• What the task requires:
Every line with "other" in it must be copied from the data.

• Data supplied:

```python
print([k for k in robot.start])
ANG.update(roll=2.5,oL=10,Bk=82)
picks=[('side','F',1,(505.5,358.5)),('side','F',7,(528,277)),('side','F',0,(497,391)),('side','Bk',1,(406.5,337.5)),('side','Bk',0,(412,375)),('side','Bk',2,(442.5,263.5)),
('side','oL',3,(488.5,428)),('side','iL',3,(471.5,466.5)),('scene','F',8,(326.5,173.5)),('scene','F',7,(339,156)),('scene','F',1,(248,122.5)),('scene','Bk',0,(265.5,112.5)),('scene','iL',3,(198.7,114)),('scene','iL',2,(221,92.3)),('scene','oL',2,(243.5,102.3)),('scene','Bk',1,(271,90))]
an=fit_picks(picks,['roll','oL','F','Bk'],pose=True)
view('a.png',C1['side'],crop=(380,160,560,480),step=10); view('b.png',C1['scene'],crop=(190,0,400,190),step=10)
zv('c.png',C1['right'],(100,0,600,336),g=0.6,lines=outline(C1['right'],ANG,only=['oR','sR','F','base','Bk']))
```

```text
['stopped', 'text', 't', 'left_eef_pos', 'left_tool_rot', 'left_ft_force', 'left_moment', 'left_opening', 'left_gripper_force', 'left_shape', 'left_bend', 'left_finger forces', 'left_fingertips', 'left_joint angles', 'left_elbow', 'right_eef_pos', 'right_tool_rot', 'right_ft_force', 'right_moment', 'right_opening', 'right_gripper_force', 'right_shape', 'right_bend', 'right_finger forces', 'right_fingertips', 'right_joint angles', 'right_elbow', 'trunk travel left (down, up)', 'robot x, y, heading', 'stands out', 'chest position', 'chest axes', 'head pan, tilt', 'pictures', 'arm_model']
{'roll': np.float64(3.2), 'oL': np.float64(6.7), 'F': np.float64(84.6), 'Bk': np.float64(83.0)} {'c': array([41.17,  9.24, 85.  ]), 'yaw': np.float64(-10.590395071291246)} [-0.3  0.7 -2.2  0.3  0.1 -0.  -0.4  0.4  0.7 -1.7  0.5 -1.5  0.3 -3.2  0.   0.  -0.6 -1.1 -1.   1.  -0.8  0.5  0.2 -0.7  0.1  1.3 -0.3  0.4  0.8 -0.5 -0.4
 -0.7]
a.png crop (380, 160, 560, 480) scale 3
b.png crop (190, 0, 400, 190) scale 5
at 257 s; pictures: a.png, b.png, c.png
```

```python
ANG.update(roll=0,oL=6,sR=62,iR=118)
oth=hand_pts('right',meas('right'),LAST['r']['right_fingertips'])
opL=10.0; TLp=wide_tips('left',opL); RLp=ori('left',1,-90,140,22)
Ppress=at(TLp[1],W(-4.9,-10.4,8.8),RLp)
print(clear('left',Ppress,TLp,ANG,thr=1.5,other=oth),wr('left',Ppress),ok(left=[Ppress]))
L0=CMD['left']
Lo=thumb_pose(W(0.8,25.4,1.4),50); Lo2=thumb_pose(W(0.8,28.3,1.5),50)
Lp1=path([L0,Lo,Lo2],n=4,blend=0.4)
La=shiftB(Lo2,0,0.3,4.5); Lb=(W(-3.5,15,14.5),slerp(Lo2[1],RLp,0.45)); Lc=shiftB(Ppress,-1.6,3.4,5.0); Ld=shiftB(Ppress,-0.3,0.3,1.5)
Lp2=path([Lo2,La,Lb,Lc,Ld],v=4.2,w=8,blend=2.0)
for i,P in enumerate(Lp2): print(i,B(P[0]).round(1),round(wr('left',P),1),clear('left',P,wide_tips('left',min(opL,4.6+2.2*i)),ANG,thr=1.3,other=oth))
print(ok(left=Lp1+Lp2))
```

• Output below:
print(clear('left',Ppress,TLp,ANG,thr=1.5,other=oth),wr('left',Ppress),ok(left=[Ppress]))
for i,P in enumerate(Lp2): print(i,B(P[0]).round(1),round(wr('left',P),1),clear('left',P,wide_tips('left',min(opL,4.6+2.2*i)),ANG,thr=1.3,other=oth))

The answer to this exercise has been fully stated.